Das hat in der Tat schreckliche und dümmliche Signale gesendet. Bei den Frankfurtern tut es mir besonders weh, weil sie auf der anderen Seite ja so großartige Aktionen machen und sich zu Recht in der Europa League bei den Spielen gegen Barcelona so viele Sympathien erworben haben. Aber auch da sieht man: Nach Corona nehmen diese Exzesse wieder zu. Vor der Pandemie war es alles noch überschaubar, der Hooliganismus aus den 80er und 90er Jahren schien längst vergessen. Und jetzt scheint das wiederzukommen. Auch das hat etwas mit dem aufgestauten Frust zu tun. Bielefeld ist eine Mannschaft, die von der Ersten Liga bis jetzt in die Dritte Liga durchgereicht wurde. Da ist dann der Frust der Fans auf die Mannschaft, mit der man sich ja identifiziert, von deren Erfolgen auch ein wenig das eigene Selbstbewusstsein und die positive Identität abhängt, ein wenig verständlich. Dennoch mit Böllerschüssen und Pyrotechnik seinen Frust auf die Mannschaft abladen – das ist ein No-Go, das hat auch nichts mehr mit Fankultur zu tun, sondern ist – was die Böllerschüsse und Leuchtraketen anbelangt – verantwortungslos.

Hat der Fußball eine neue Eskalationsstufe erreicht oder hat er schon ein Gewaltproblem?

Der Fußball hat das gleiche Gewaltproblem wie die Gesellschaft. Das ist kein Fußball-spezifisches Gewaltpotential, das sich da entlädt, sondern ein gesellschaftlich gemachtes, dass durch bestimmte Ereignisse im Fußball einen Auslöser findet. Insofern hat der Fußball das gleiche Gewaltproblem wie die Gesellschaft und momentan stellen wir in der Tat fest, dass es etwas eskaliert, auch wenn man damit vorsichtig umgehen muss. Es ist an der Zeit, dass wir alle Maßnahmen ergreifen und alle, die in diesem Umfeld tätig sind, Verantwortung tragen und alles machen, um etwas dagegen zu unternehmen. Da sind die Vereine gefordert, die Schiedsrichter, Trainer, Funktionäre – wir alle sind da gefordert und müssen dazu beitragen, dass dieses schöne Spiel auch in Zukunft ein Spiel bleibt, an dem man sich erfreut, ohne dass es immer wieder neue negative Schlagzeilen gibt. 

Wie blicken Sie in die Zukunft des Fußballs?

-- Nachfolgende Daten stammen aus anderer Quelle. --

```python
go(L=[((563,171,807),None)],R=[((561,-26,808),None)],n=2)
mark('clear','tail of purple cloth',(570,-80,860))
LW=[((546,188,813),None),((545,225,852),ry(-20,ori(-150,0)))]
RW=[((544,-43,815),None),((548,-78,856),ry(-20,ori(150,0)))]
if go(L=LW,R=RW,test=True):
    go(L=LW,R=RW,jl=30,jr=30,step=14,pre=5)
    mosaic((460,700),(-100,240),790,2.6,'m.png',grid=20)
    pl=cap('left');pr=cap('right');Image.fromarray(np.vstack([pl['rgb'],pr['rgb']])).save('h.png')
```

Meine Erfahrung aus den 80er Jahren, wo wir auch schon dachten, der Hooliganismus sei der Untergang des Fußballs, dass man mit gemeinsamen präventiven und repressiven Maßnahmen durchaus auch was bewirken und gegensteuern kann. Ich bin nach wie vor zuversichtlich und denke, wenn die Zeichen der Zeit erkannt und die erforderlichen, zur Verfügung stehenden Maßnahmen auch konsequent umgesetzt werden, dann muss uns um die Zukunft des Fußballs nicht bange sein. Ich sehe ich nicht, dass wir resignieren müssen und der Fußball in stumpfer Gewalt untergeht. Wir müssen aber den Willen und die Kraft haben, dagegen zu steuern. Dabei sind wir alle, Spieler, Trainer, Schiedsrichter, Funktionäre, Zuschauer, die Gesellschaft mit all ihren Institutionen gefordert und ich hoffe, dass die Zeichen erkannt wurden. Eines muss uns aber auch bewusst sein: Eine Gesellschaft und damit auch einen Fußball als Teil der Gesellschaft, ohne Gewalt wird es nicht geben, sehr wohl aber sind wir in der Lage, diese Gewalt auf ein zivilisatorisch verträgliches Maß zu dämpfen und einzuschränken.